The an award-winning author of widely read children's books talks about authors she would like to meet on the other side, and writing that borrows heavily from life.

March 07, 2022 / 12:06 IST
Sharanya Mannivannan says that most male authors have done disservice to their women characters.

Sharanya Manivannan is the author of seven books, including Mermaids in the Moonlight and Incantations over Water which she has also illustrated. She writes and illustrates fiction, poetry, children’s literature and non-fiction. She received a South Asia Laadli Award for The High Priestess Never Marries, and her books have been nominated for The Hindu Prize, The JCB Prize, The Neev Book Award, The Atta Galatta-Bangalore Literature Festival Book Prize, The Tata Literature Live! First Book Award and other honours.

Read also: Women's Day special coverage

The first book you remember reading?
The first book I read entirely on my own was The Billy Goats Gruff.

Your hands-down favourite writer?
Impossible to choose one. So let me name a few, randomly and far from the only ones: Joy Harjo, Michael Ondaatje, Mary Oliver.

A genre you're partial to?
Literary fiction.

A character you wish you'd met
Aslan of C.S. Lewis' Narnia books.

An writer you want to meet on the other side
The late, great bell hooks (Gloria Jean Watkins) or the late, great Toni Morrison -- or both.

Inside jokes or references that found their way into your writing
Many; I borrow freely from conversations and situations in my life.
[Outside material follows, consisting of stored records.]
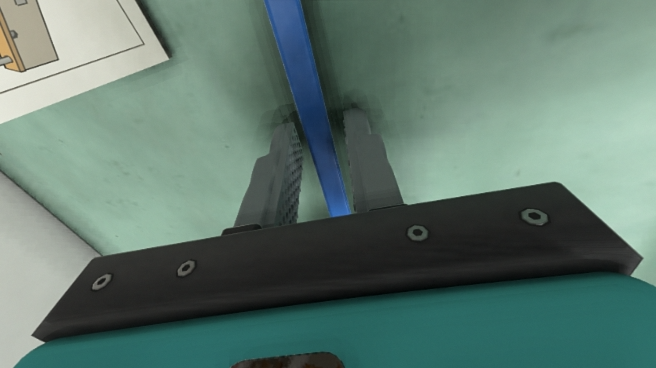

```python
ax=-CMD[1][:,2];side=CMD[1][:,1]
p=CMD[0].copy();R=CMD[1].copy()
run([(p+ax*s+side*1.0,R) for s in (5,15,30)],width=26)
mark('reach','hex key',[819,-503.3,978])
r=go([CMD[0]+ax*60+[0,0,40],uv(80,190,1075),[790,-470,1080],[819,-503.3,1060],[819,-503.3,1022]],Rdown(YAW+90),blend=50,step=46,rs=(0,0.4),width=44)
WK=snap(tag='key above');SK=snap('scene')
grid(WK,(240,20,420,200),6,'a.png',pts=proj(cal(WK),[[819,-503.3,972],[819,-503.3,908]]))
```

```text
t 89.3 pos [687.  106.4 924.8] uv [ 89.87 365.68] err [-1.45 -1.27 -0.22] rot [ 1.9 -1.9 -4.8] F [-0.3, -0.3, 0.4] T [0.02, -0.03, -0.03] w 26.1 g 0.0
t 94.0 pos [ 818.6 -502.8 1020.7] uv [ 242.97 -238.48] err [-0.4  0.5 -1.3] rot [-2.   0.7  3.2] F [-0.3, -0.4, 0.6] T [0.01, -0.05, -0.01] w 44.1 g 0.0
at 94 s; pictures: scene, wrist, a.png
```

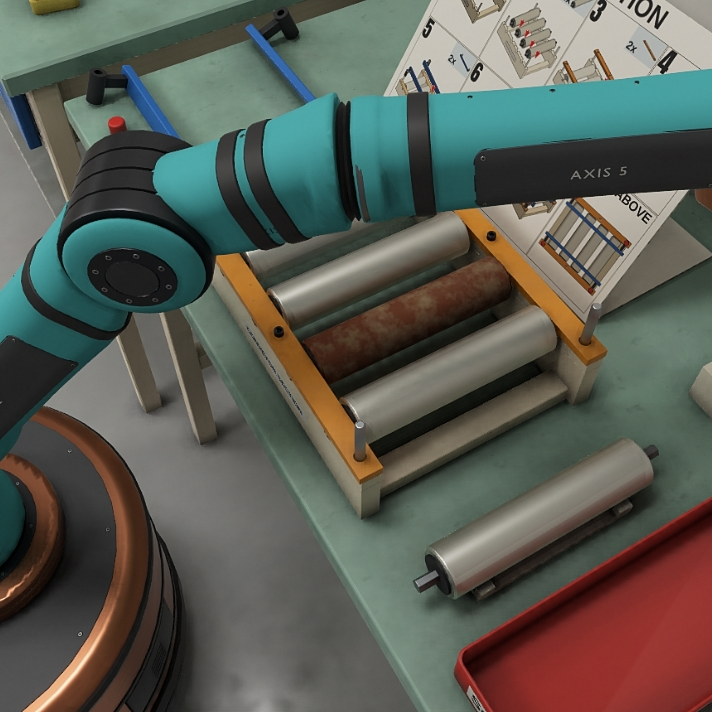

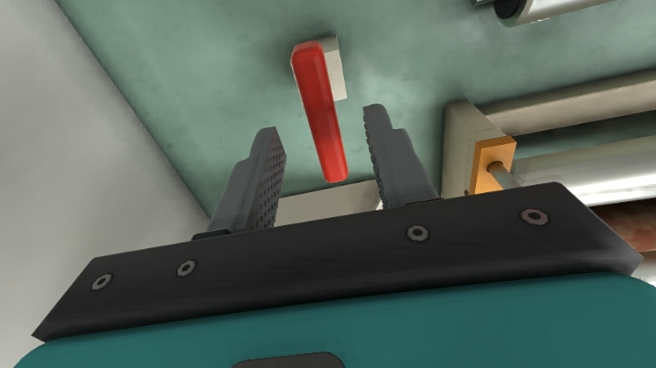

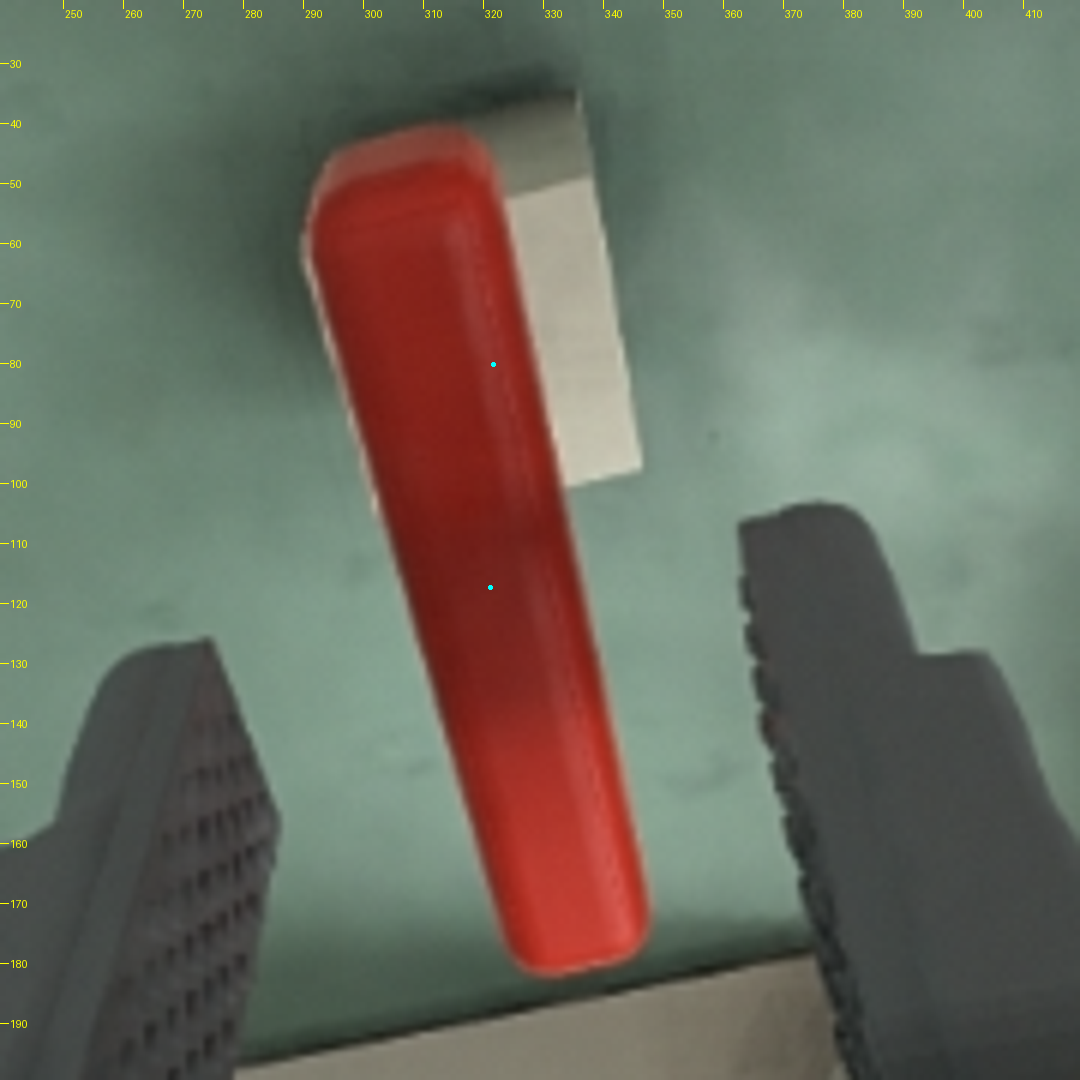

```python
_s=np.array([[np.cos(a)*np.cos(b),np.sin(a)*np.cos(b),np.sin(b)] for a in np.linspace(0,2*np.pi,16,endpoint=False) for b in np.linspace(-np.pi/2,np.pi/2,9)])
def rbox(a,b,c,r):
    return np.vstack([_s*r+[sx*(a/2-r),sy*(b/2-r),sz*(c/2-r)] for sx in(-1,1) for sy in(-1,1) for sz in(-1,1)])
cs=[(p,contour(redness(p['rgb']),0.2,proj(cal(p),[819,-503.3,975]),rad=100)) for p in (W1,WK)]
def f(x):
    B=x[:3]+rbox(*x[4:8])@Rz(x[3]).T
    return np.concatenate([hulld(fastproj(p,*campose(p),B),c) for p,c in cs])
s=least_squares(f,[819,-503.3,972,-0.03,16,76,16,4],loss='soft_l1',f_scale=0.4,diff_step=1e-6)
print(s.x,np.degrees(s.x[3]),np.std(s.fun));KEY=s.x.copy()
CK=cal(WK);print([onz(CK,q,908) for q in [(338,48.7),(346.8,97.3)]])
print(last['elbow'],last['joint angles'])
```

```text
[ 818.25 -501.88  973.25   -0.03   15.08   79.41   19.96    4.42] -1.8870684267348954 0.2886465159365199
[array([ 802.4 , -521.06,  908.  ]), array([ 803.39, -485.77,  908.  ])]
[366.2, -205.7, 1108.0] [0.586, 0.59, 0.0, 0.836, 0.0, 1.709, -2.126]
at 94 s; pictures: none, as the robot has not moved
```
My short story "The High Priestess Never Marries" contains several lines of verbatim dialogue, including about "epic sex" and "the culmination of centuries of human longing" -- both said to me, which I sweetly and cheaply commemorated in prose!

As you work, you listen to
Some music, but I tend to tune it out -- I'll finish working and realise x number of tracks have gone by.
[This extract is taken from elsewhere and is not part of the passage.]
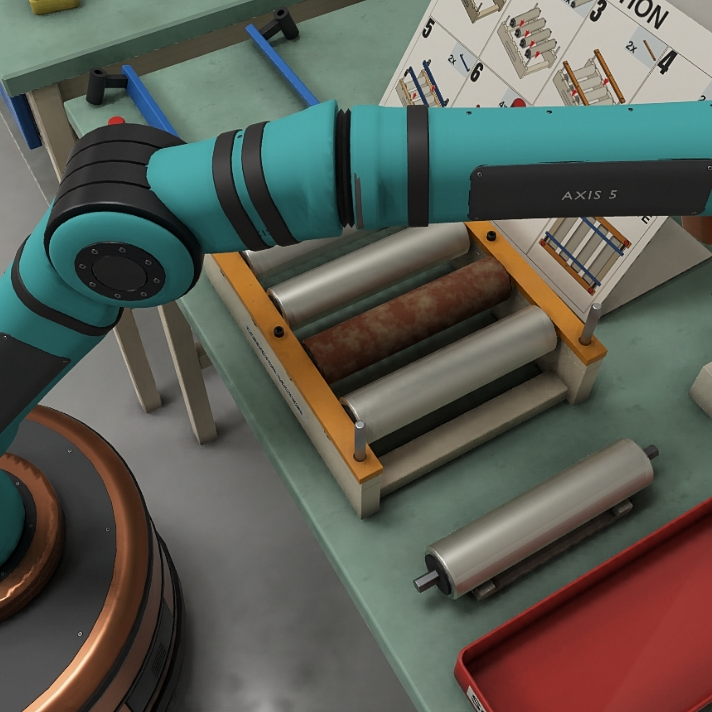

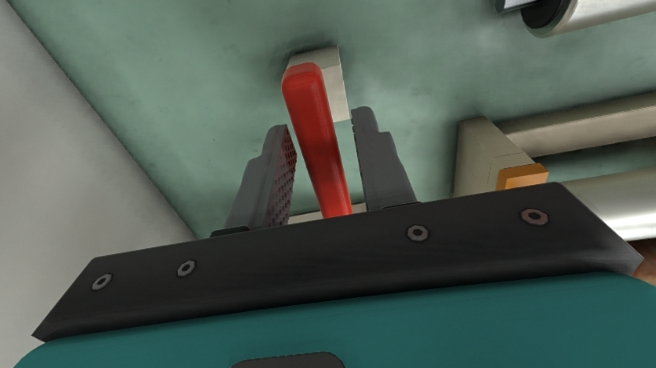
What comes first -- the picture, or the word?
The word.

The book(s) you've gifted most
Probably my picture books Mermaids In The Moonlight and The Ammuchi Puchi.

Your personal mad tea party guests
I have lots of friends who buck convention, and live far away -- I'd bring them all together.

Ever fallen in love with a character? Whom?
I've fallen in love with film characters right from when I was a child, beginning with a crush on Peter Pan (who was of course adapted by Disney from JM Barrie's book). I've also written some characters whom I wished existed not only in my head but also in my, well, bed!

If you could be a mermaid in the moonlight, you'd be...
Maybe Morveren of Cornwall, who got her happily-ever-after

A book-based movie you liked better than the bookI haven't read the novel Queen Sugar, but I love the TV series and may actually skip the book.

A female character you think an author did disservice to
Most men writing on women have done a disservice to their characters. For no reason other than that I am 36 years old, I'll pick out how Alexandre Dumas described a character in The Count Of Monte Cristo: "Madame Danglars, whose beauty was quite remarkable despite her thirty-six years..." Eyeroll, really!

A woman or girl in history you wish had got a different ending
It's the nameless and the unsung, the ones who became statistics, who most deserve better endings.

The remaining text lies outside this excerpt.